England’s Stoical hero. Paul Hayward of The Daily Telegraph argued that Wilkinson “was English sport as it likes to imagine itself: intrepid, handsome, physically indomitable and blessed with grace under pressure.” Hayward said that Wilkinson’s “suffering only amplified our sense of him as a man who had poured his life into a brutal game for our entertainment.” “He was a leader, a fighter, a Stoic, a professor of self-sacrifice”, praised Hayward, who said the career-defining dropped goal “telescopes a fine career into a single image but it still tells the story. Placed in a moment of hellish pressure, he was composed, unbreakable. And as he wheeled away we saw him in a state he seldom inhabited but which he deserved that day. A state of infinite pleasure, which the whole country shared.”

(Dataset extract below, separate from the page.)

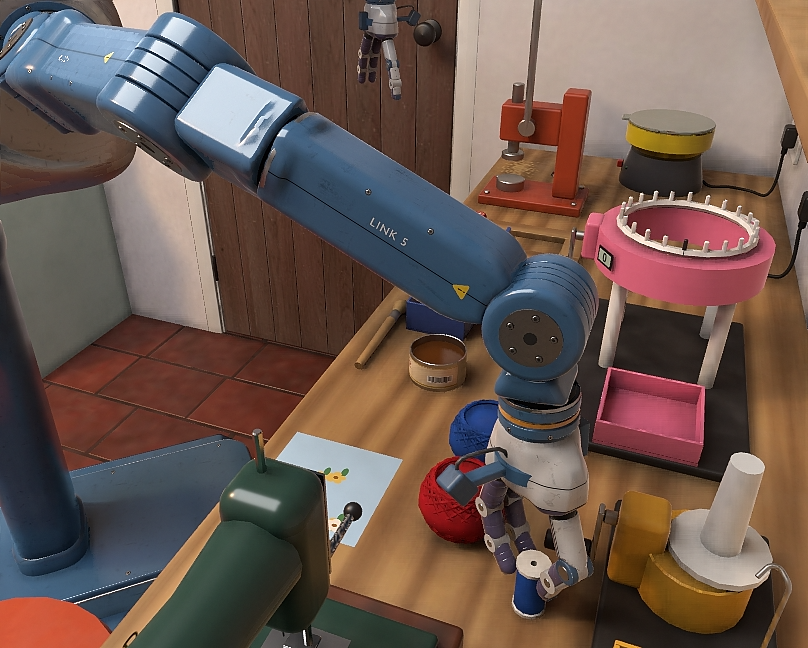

Lewis Moody, who played alongside Wilkinson in the World Cup-winning team and announced his own retirement from England duty in October, told the BBC: “I’m humbled to have played alongside him. I’m saddened but his contribution over the years, his work ethic, professionalism and commitment, has been immense. He put everything into what he did. It was incredible to watch him train and perform.”
Wilkinson the berserker. At The Times (£), Simon Barnes said that Wilkinson “got his kicks from teamwork, not stardom or revelry.” Turning to the drop-goal, Barnes insisted that “if there had only been that one moment, it would have been enough. But there was far more. For a start, that was was only part of Jonny’s finest hour, at the heart of the finest England rugby team the world has ever seen, and to judge from the present mess, ever will see.” Barnes reminded that although Wilkinson will be remembered most for his insanely accurate kicking game he had it all: “In American football, kickers come to the field only to kick. Jonny passed and ran and was tackled and all that sort of stuff. And then he tackled. He tackled with the fury of a berserker and the accuracy of a rat-trap. He cut people in half, got up, stepped from fury to calm in the space of a breath and kicked another goal: a long, easy parabola, an easy sense of inevitability.” Barnes concluded that “Jonny has been the best player to play for England in any of the leading ball games this century. He has been brilliant, he has been the rock on which success was built, he has won the biggest prize of all and done so with style and grace and elegance.”